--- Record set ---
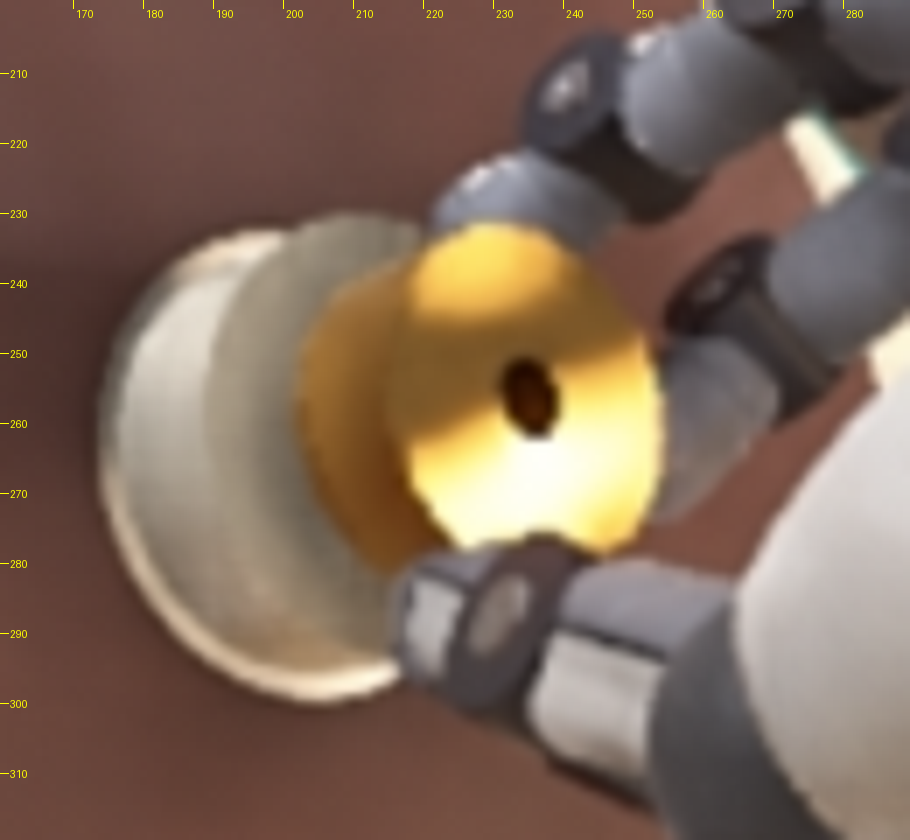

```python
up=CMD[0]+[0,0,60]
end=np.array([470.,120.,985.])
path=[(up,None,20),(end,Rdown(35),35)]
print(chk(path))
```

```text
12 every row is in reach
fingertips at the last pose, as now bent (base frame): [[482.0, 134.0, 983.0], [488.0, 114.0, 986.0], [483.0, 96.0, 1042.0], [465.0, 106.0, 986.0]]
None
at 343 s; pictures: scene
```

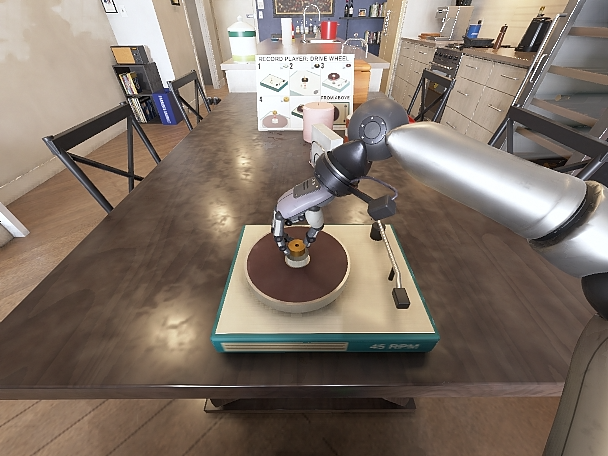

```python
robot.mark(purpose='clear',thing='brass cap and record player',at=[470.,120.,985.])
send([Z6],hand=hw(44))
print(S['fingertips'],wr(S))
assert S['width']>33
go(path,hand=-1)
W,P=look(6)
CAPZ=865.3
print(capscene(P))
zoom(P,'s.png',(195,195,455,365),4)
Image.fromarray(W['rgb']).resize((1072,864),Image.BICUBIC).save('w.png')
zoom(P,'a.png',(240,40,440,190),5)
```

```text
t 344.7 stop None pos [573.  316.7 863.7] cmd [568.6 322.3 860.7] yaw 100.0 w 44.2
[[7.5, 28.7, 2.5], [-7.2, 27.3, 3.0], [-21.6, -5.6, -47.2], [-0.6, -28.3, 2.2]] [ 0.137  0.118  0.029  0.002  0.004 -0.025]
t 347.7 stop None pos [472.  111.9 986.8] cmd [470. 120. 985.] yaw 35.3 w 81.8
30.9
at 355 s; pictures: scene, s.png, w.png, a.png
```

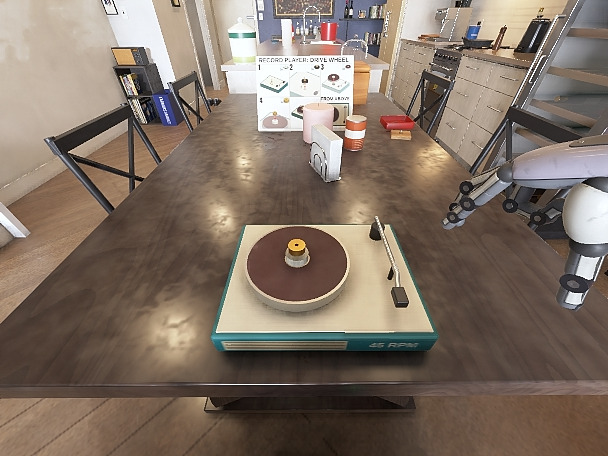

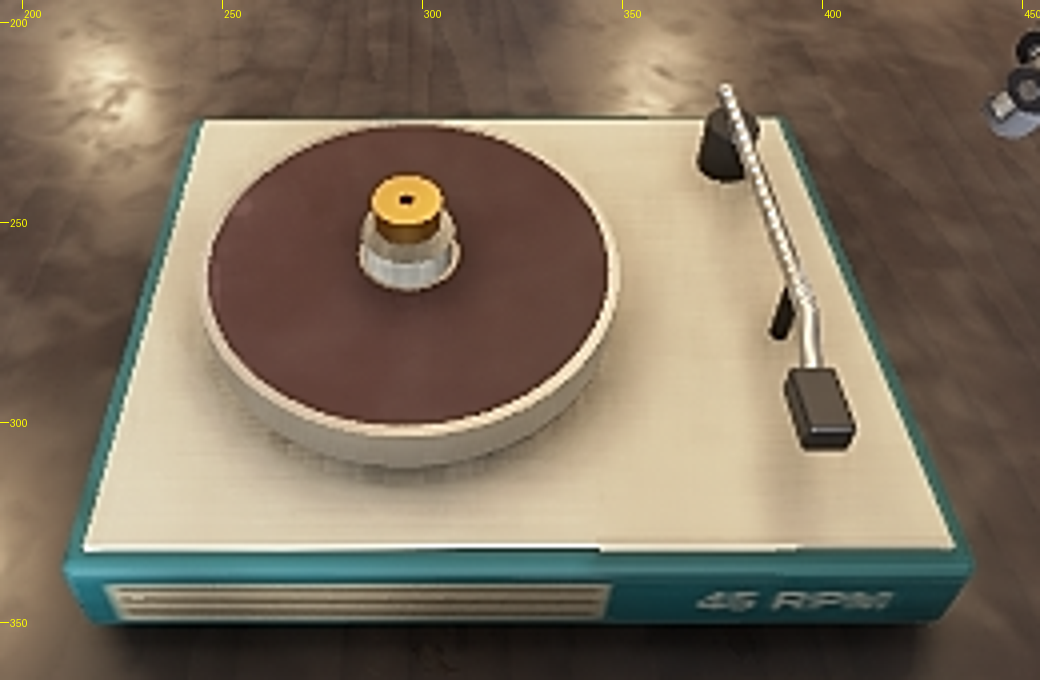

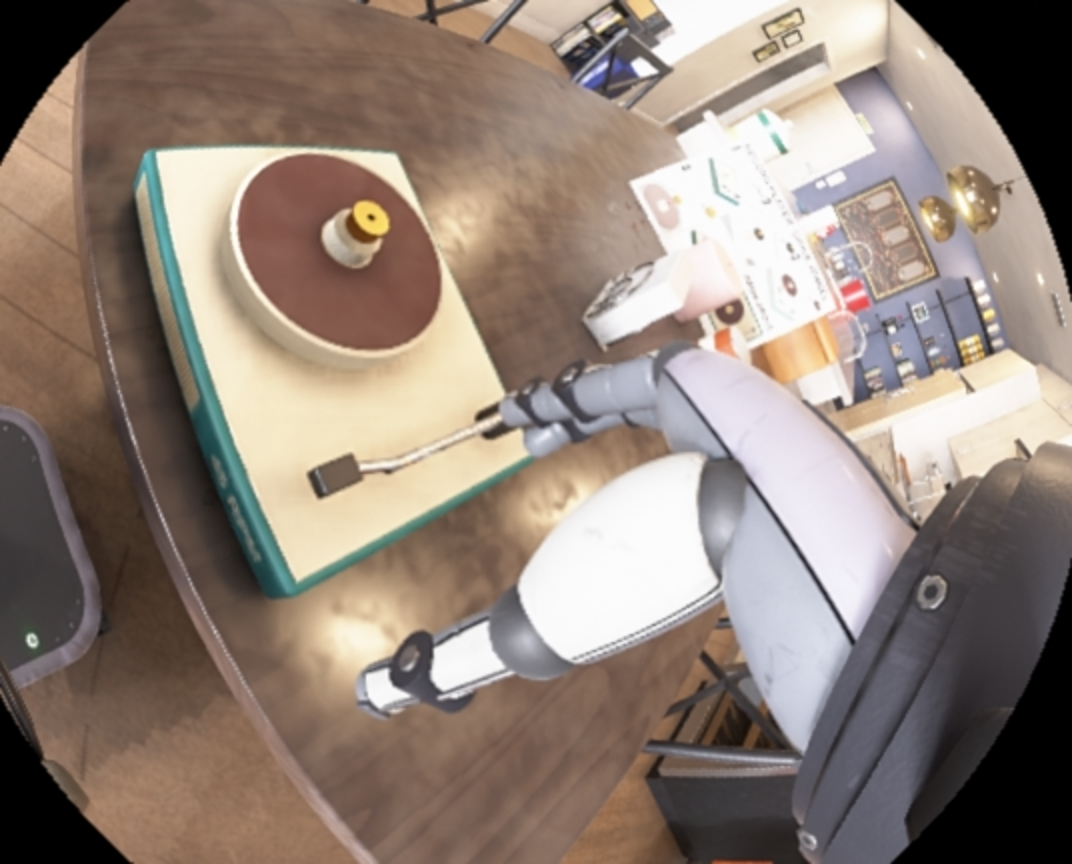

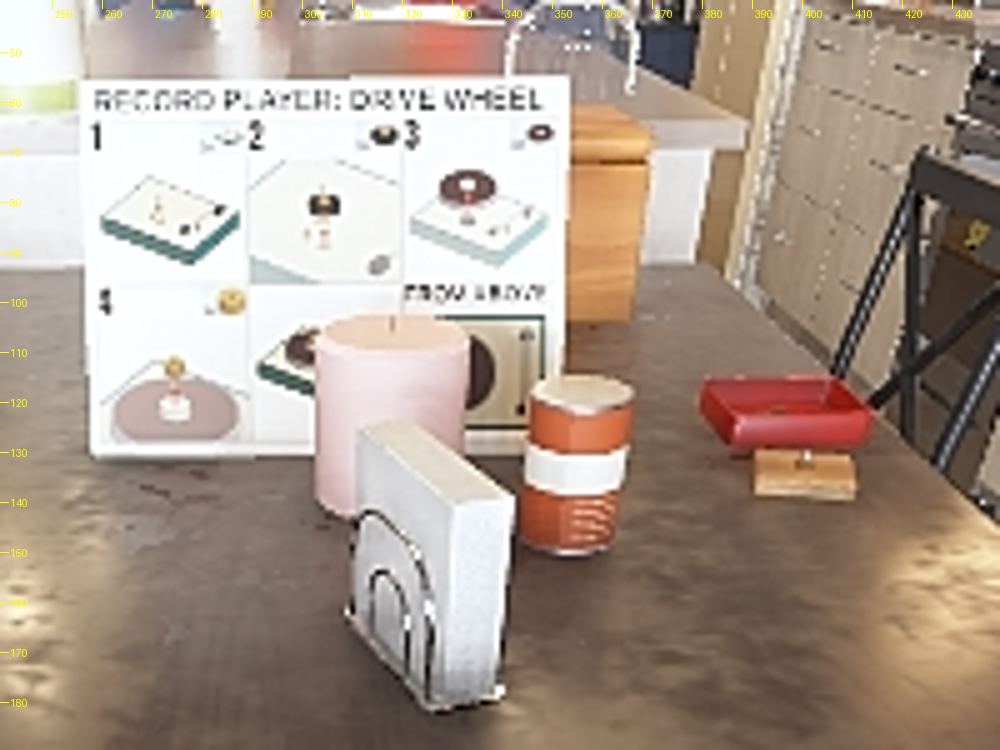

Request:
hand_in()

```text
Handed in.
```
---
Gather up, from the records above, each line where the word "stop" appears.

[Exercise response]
t 344.7 stop None pos [573.  316.7 863.7] cmd [568.6 322.3 860.7] yaw 100.0 w 44.2
t 347.7 stop None pos [472.  111.9 986.8] cmd [470. 120. 985.] yaw 35.3 w 81.8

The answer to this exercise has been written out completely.